I had a lovely friend ask me yesterday how we’re doing. If you were with me throughout our last weeks in Kansas, through all of the madness, through the baby having and baptizing, and holy week surviving, and house hunting, and box packing, and goodbye saying, you would know, it’s a good question.
Our women’s Bible study at church began a couple weeks ago. It’s a bit like an oasis in a desert. Just a taste of the things to come. I forgot how long it takes to get to know people in a new environment, and how crucial all of those “in addition to Sunday morning” activities can be when getting to know a new church family. I am looking forward to that day when instead of being in an oasis, I’m on an island surrounded by all of the knowledge and love and joy in this journey I can possibly take in. I know it’s coming. I can feel it.
Walking into the sanctuary of our new home is beginning to actually feel like home. I know where the silverware is kept and the paper cutter too. I have yet to take on the dishwasher or the sound system in the fellowship hall, but those both feel like second half of the first year kind of things.
Seth has been crazy busy getting to know our new families and I am keeping up…eh, no I’m not. I’ll get there eventually. It hasn’t been until this week, yesterday in fact, that I can see a light at the end of this tunnel of our unscheduled madness. Usually I am a roll with the punches kind of girl, but with my family being in three, sometimes four, sometimes five separate places on any given day, I find myself often fumbling around for a sense of familiarity. This has been the case though for the past…well, since February. We’re all just trying not to drop any proverbial balls. So far…so good…I think.

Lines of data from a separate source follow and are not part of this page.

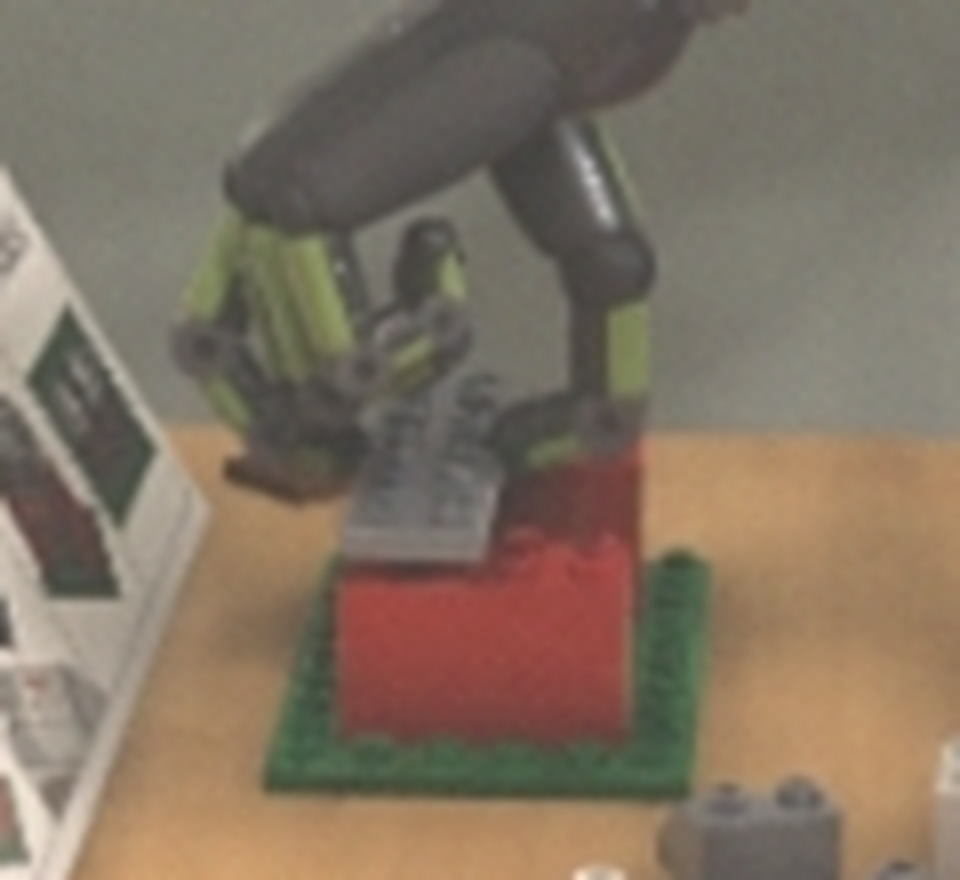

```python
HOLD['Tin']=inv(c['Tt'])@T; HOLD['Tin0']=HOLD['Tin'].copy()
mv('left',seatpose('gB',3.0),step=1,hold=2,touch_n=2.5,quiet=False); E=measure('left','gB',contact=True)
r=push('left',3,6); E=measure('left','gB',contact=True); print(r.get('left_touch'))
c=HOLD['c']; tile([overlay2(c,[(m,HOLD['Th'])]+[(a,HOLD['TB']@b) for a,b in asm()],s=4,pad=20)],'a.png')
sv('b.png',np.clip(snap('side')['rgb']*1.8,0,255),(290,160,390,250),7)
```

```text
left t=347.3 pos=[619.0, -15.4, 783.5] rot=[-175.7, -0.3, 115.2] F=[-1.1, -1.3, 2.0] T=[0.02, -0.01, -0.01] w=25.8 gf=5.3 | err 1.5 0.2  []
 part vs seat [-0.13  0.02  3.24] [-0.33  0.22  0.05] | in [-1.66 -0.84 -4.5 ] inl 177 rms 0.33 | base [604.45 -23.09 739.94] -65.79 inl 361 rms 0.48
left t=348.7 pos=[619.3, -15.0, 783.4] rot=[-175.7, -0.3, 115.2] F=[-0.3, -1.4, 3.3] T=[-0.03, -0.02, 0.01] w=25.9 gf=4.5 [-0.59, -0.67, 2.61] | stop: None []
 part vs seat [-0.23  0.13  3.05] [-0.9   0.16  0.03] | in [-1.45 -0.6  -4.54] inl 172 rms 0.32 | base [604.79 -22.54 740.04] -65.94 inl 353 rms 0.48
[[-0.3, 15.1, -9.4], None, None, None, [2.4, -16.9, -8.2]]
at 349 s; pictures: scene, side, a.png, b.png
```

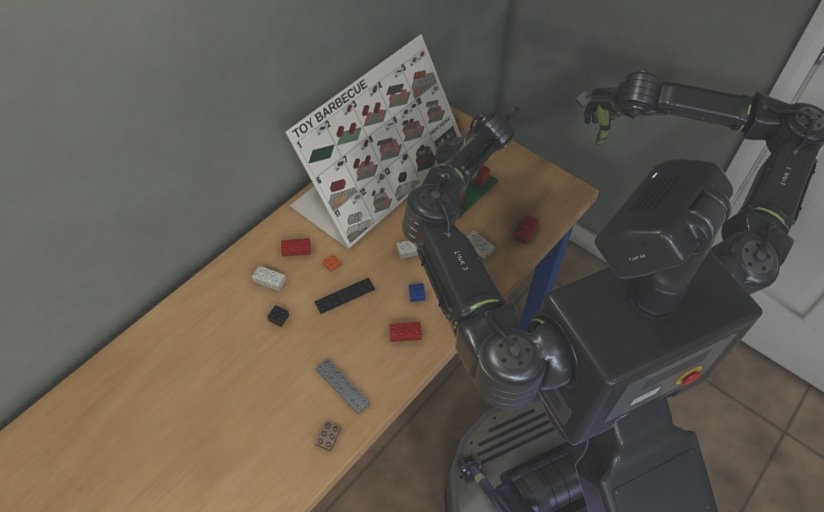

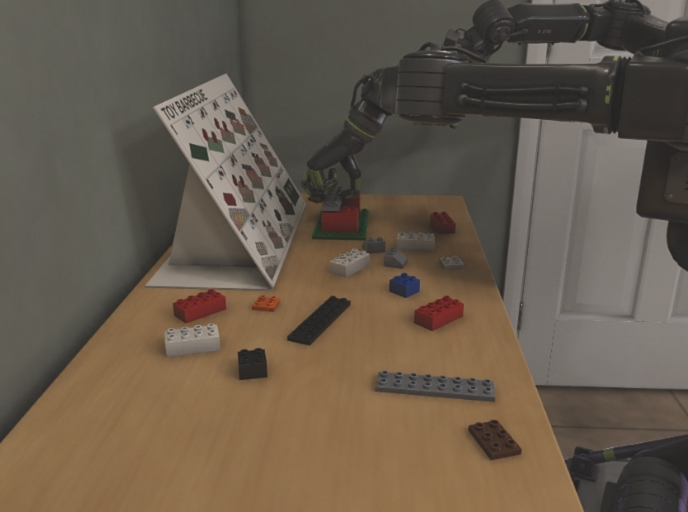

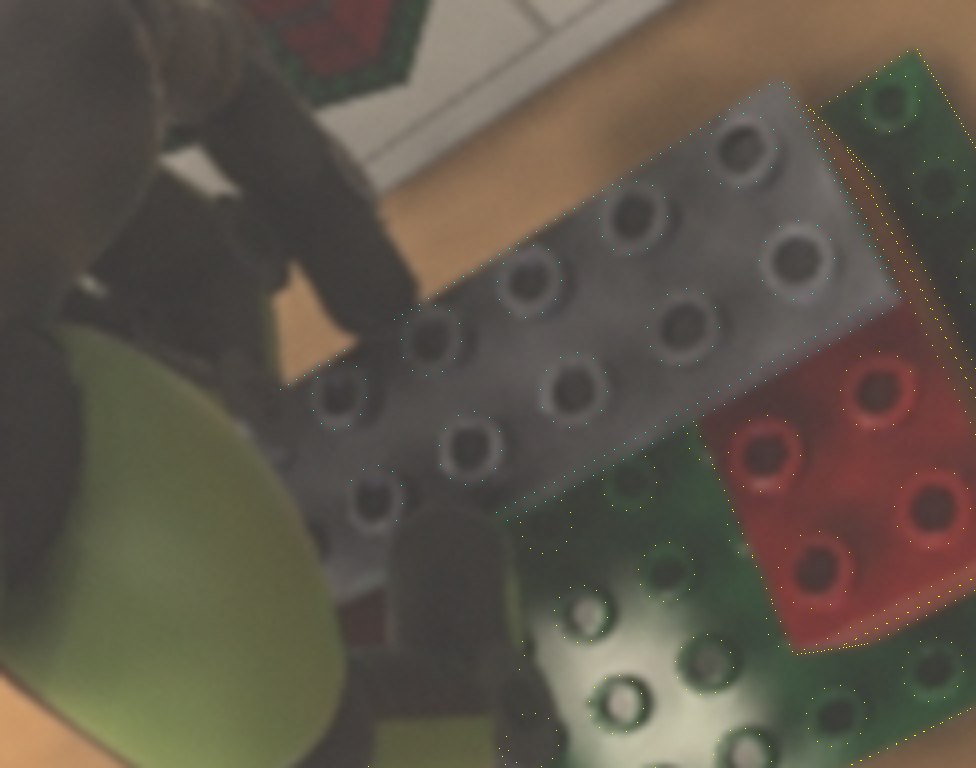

School for the bigs is going well. A funny thing happened on the way back into the classroom setting though. I learned that I really no longer care about grades. Really, at all. I used to think of them as a good measure of how my children were doing in school, but have since learned, through the learning of my children themselves, that they are really only a fraction of the story of their days. I’m not upset about F’s and I’m not enamored by A’s. If they’re learning the material and are enjoying their days, I could care less about the rest. The boy left his homework folder at home today, so all of today’s work will be late. Neither Seth, nor I, am running it back to him. He’ll learn. We’ll see if that new found, “meh,” attitude sticks. I hope it does.
Built on the Rock is back in session too and this week we added some preschool-ish type activities to our days. Trying to get Youngest Daughter to cooperate with some sort of schedule is impossible with the rest of us fumbling about. It’s like the chicken and the egg thing. I can’t keep my students on schedule without the baby’s day being consistent…and the opposite is also true. We’re trying to also fit in times for Seth and I to work out a few times a week, a much needed aspect of our days for health and sanity as well. Once we get that figured out, I can hopefully squeeze in some reading and daily personal devotion time as well. You would think finding an extra thirty minutes in the day and the energy to do something that requires attentive brain cells, would be easy. I’m working on it. We’re almost there.
Thank you for asking, dear friend. Thank you.